Agricultural water comes from a system known as acequia channels and was another thing the Romans left behind. Using vast amounts of slave labour they created a network of water conduits that drift down from the mountains to feed the livestock and horticulture of Andalucía. For the most part, it’s an efficient system and works well. However, these conduits are controlled by a political system of such complexity it would make even the most dedicated Brussels bureaucrat cry. Each acequia is run by a Committee which is headed up by a President, a Treasurer, a Membership Secretary, an Auditor and a Chairman. They also have their own rulebooks and convene regular meetings to discuss the water.
As we already had an unused acequia channel running across the land, we figured that all we needed to do was ask that we be allowed to access it and we would have our horse permission. Not so.
Firstly, we needed to locate the President of this particular acequia who would provide us with the right piece of paper to show the Town Council. The only problem was, nobody knew who it was. After much asking around, we discovered his name but that he didn’t own a telephone or any email facilities but that he sometimes sat in a little shed at the top of the village. Try as we might, we could never catch him. Eventually we tracked down somebody who knew his wife and so the message went out. When we eventually found him, he was more than happy to oblige, provided we paid the appropriate fee and oh, could we write out the permission for him to sign as he didn’t actually read or write himself.
Happily armed with our permission, we returned to the Town Council only to be told they didn’t recognise this particular acequia channel as it had never been formally approved, despite the fact it had been in constant use for the last two thousand years. Not wanting to give up just yet, we set about trying to secure formal approval for this particular acequia, a process which required raising the matter to a higher Provincial Council in Granada.

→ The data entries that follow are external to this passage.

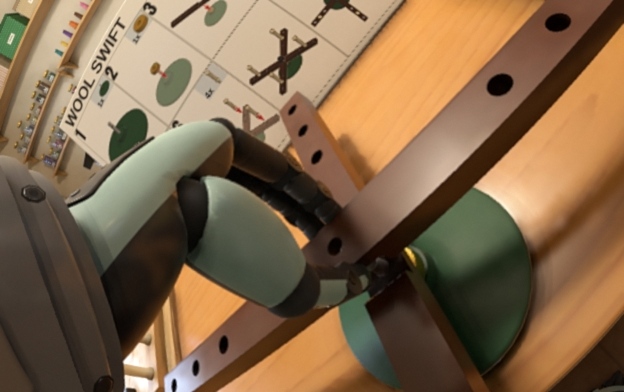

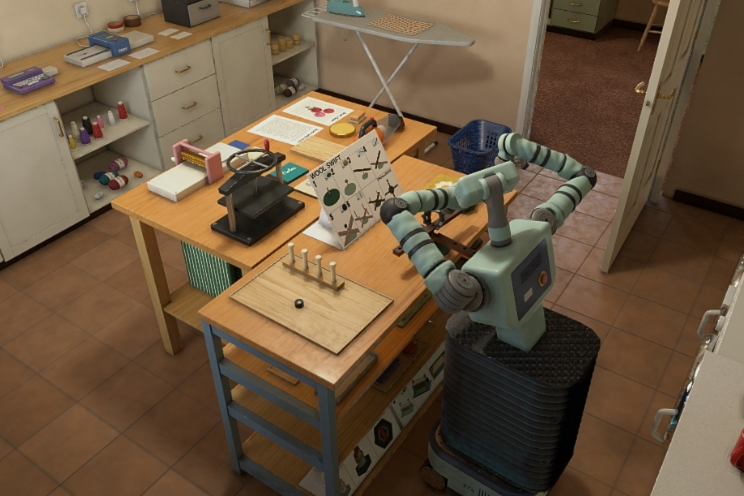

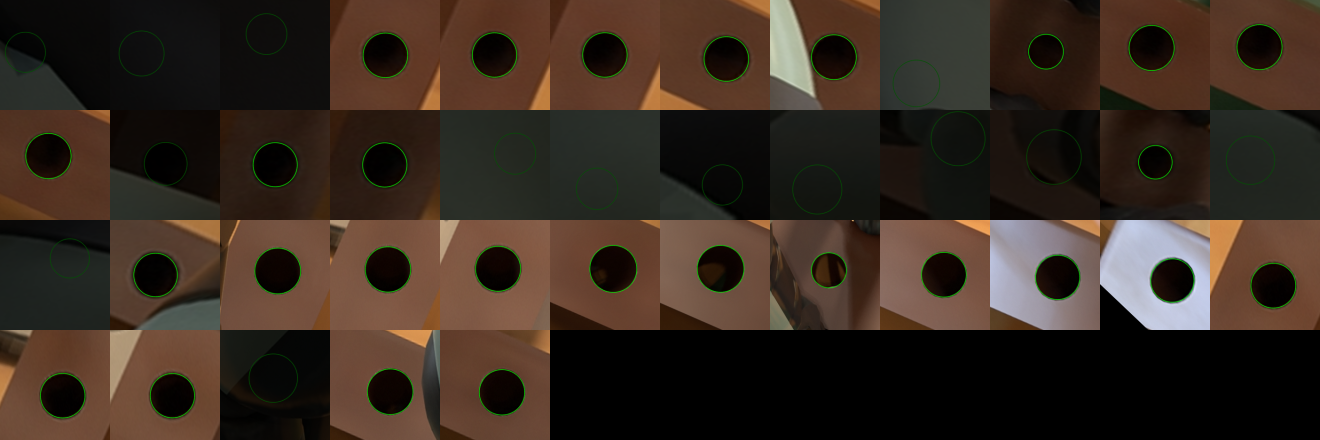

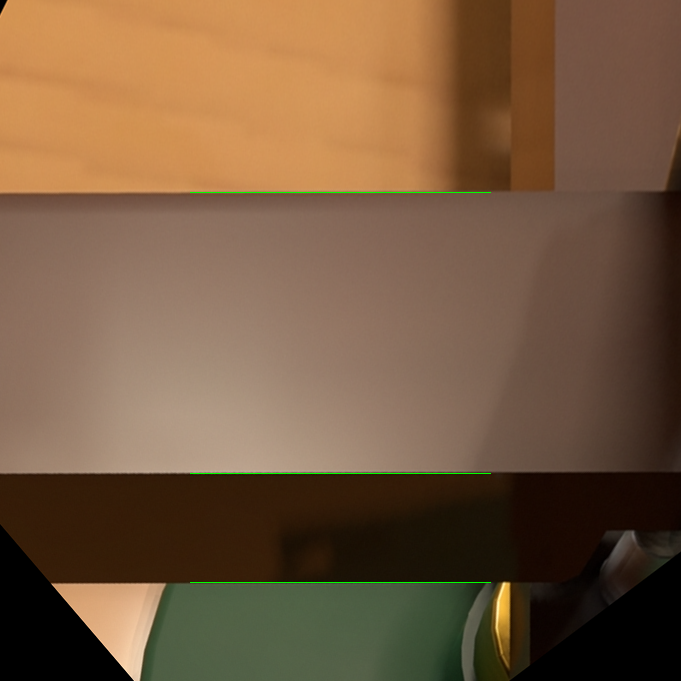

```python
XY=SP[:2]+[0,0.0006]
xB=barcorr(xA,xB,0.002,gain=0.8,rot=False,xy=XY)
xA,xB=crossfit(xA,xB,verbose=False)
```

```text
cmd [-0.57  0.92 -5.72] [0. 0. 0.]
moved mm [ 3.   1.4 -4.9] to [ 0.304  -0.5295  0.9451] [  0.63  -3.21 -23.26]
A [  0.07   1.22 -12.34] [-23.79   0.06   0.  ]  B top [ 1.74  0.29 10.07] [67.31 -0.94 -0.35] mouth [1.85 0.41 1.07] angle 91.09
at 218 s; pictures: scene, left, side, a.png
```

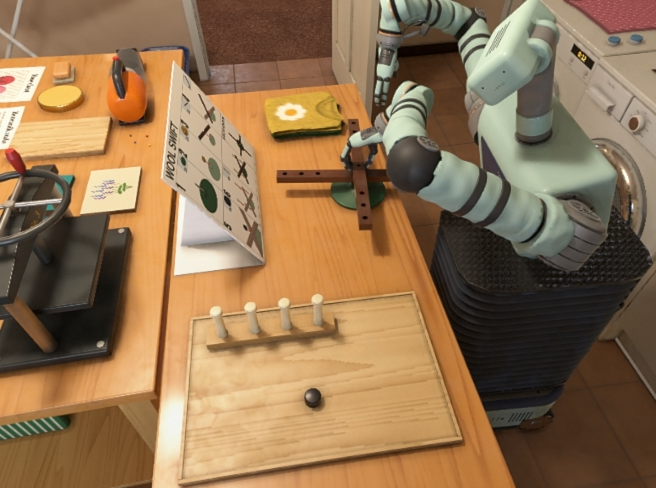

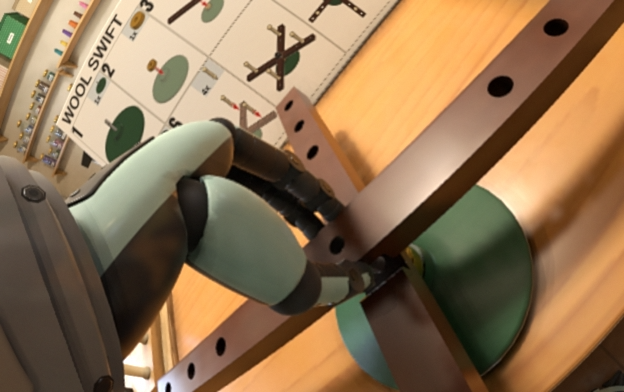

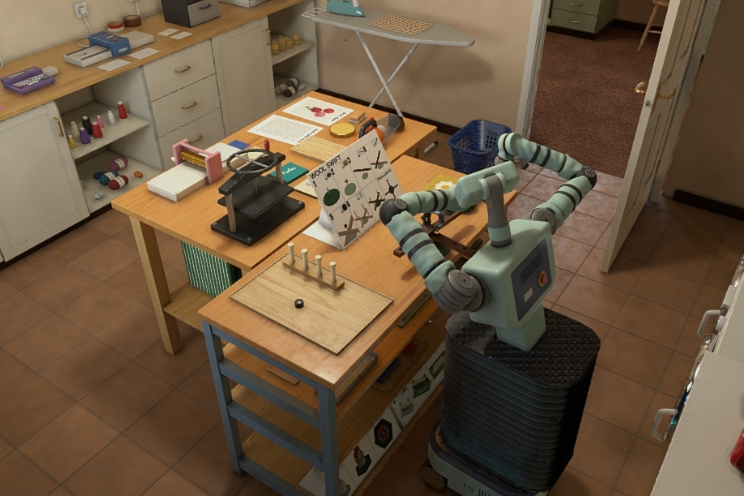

After much petitioning and an endless stream of paper, we finally secured formal recognition for this particular channel and we headed back to the President to ask for our supply to be turned on. It was at this point we were told that there was no actual supply of water in this channel as it had all collapsed many years before. So, while the Committee was still conducting their meetings, the Treasurer still counted his money and the Membership Secretary still communicated regularly with the members, there was no actual water going anywhere.
We did however, obtain a written notification from the Treasurer that we had paid our dues, a notice from the Membership Secretary that we were indeed members and a confirmation from the President that we were now entitled to draw water from this acequia. We presented the pile of permissions to the Council who marked the whole lot with their official stamp and informed us all was now in order and that we would receive our piece of paper in due course. Move on three years and we are still waiting so a series of follow up visits to the Town Hall resulted in a flurry of conflicting responses. These ranged from ‘We have no record of your paperwork’ through ‘It will be ready tomorrow’ and even, ‘Shush, don’t say anything, just go ahead anyway’.
In the end, we decided to get another dog.